In this, the candidate will learn about the all basic problems in Averages. Entire averages topic is depends on one standard formulae i.e; 

Average = Sum of Obs. / No. of Obs.

Along with the above formulae, the candidate must learn some more additional formulae in order to solve the problems in Averages.

Important Formulae:

1. The average of first ‘n’ consecutive odd numbers is ‘n’.

2. The average of first ‘n’ consecutive even numbers is ‘n+1’.

3. Average of odd numbers from 1 to n is 

Average = (Last odd number + 1) / 2

4. Average of even numbers from 1 to n is 

Average = (Last even number + 2) / 2

5. If the difference between any two consecutive numbers is same, then

Average = (First number + Last number) / 2

6. The average of ‘n’ numbers is A.

a) if each number is multiplied by ‘k’, then new average = A × k

b) if each number is added by ‘k’, then new average = A + k

c) if each number is subtracted by ‘k’, then new average = A – k

d) if each number is divided by ‘k’, then new average = A ÷ k

Eg: Find the average of 35, 43, 45, 48, 56, 67, 70.

Sol: Average =  Sum of Obs. / No. of Obs.

Average = (35 + 43 + 45 + 48 + 56 + 67 + 70) / 7 = 364 / 7 = 52.

Concept 2: 

Weighted Average Problems:

Eg: There are 40 boys and 50 girls in a class. If the average weight of boys is 54 kg and the average weight of girls is 45 kg. What is the average weight of entire class?

Sol: Average weight of entire class = (Sum of boys + Sum of girls) / Total Strength 

Sum of boys = Average of boys × No. of boys = 54 × 40 = 2160 kg

Sum of girls = Average of girls × No. of girls = 45 × 50 = 2250 kg           Average weight of entire class = (2160 + 2250) / (40 + 50) = 49 kg.

Concept 3:

Average Speed:

In general, average speed depends on two conditions.

1) Distances are equal 2) Distances are not equal

1) Distances are equal: 

If there are two equal distances, then the 

Average Speed = 2S₁S₂ / (S₁ + S₂)

If there are three equal distances, then the

Average Speed = 3S₁S₂S₃ / (S₁S₂ + S₂S₃ + S₃S₁)

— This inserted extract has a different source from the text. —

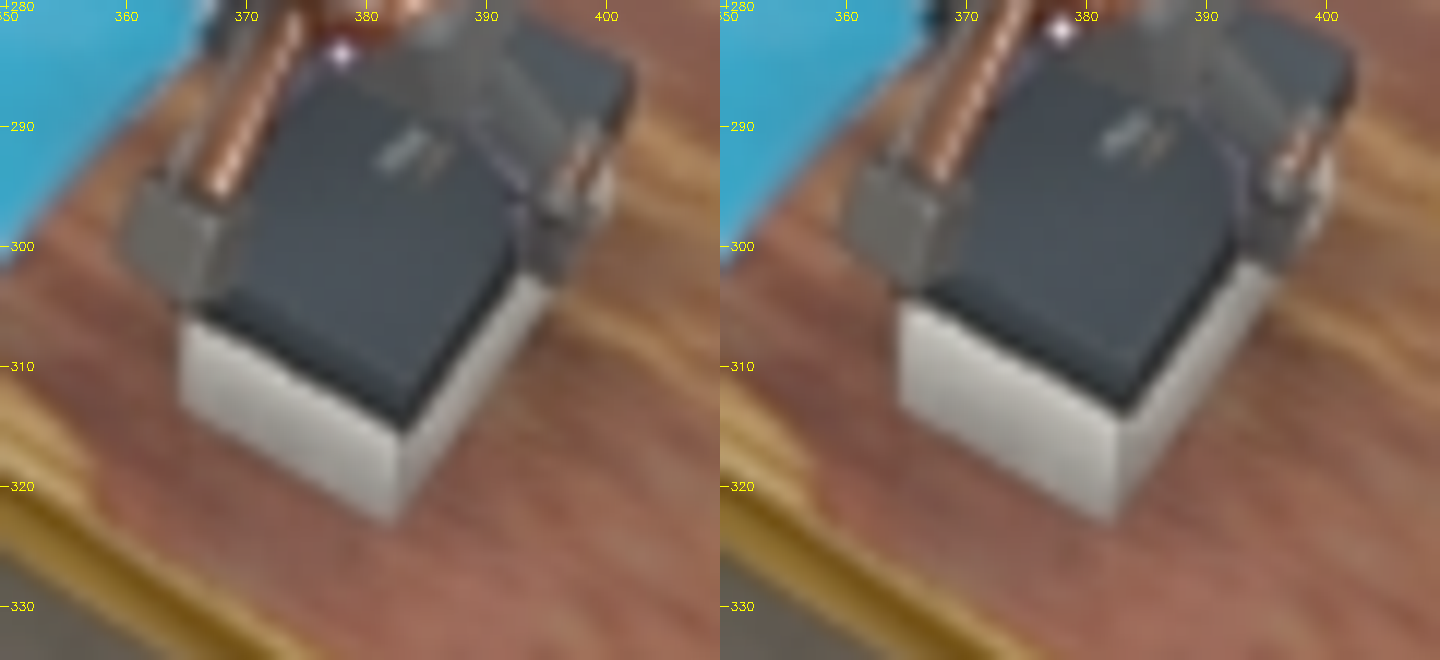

2) Distances are not equal:

If distances are not equal, then the

Average Speed = Total Distance / Total Time

Eg: A boy is going to school from his house at a speed of 30 kmph and return home at a speed of 45 kmph. Find the average speed.

Sol: In the given problem, distances are equal in both the cases.

Average speed = 2S₁S₂ / (S₁ + S₂)

             ⸫ Average speed = 2 × 30 × 45 / (30 + 45) = 36 kmph.

Eg: A man covers three equal distances at a speeds of 15 kmph, 20 kmph and 30 kmph respectively, then find the average speed during the entire journey.

Sol: According to question, man covers 3 equal distances. 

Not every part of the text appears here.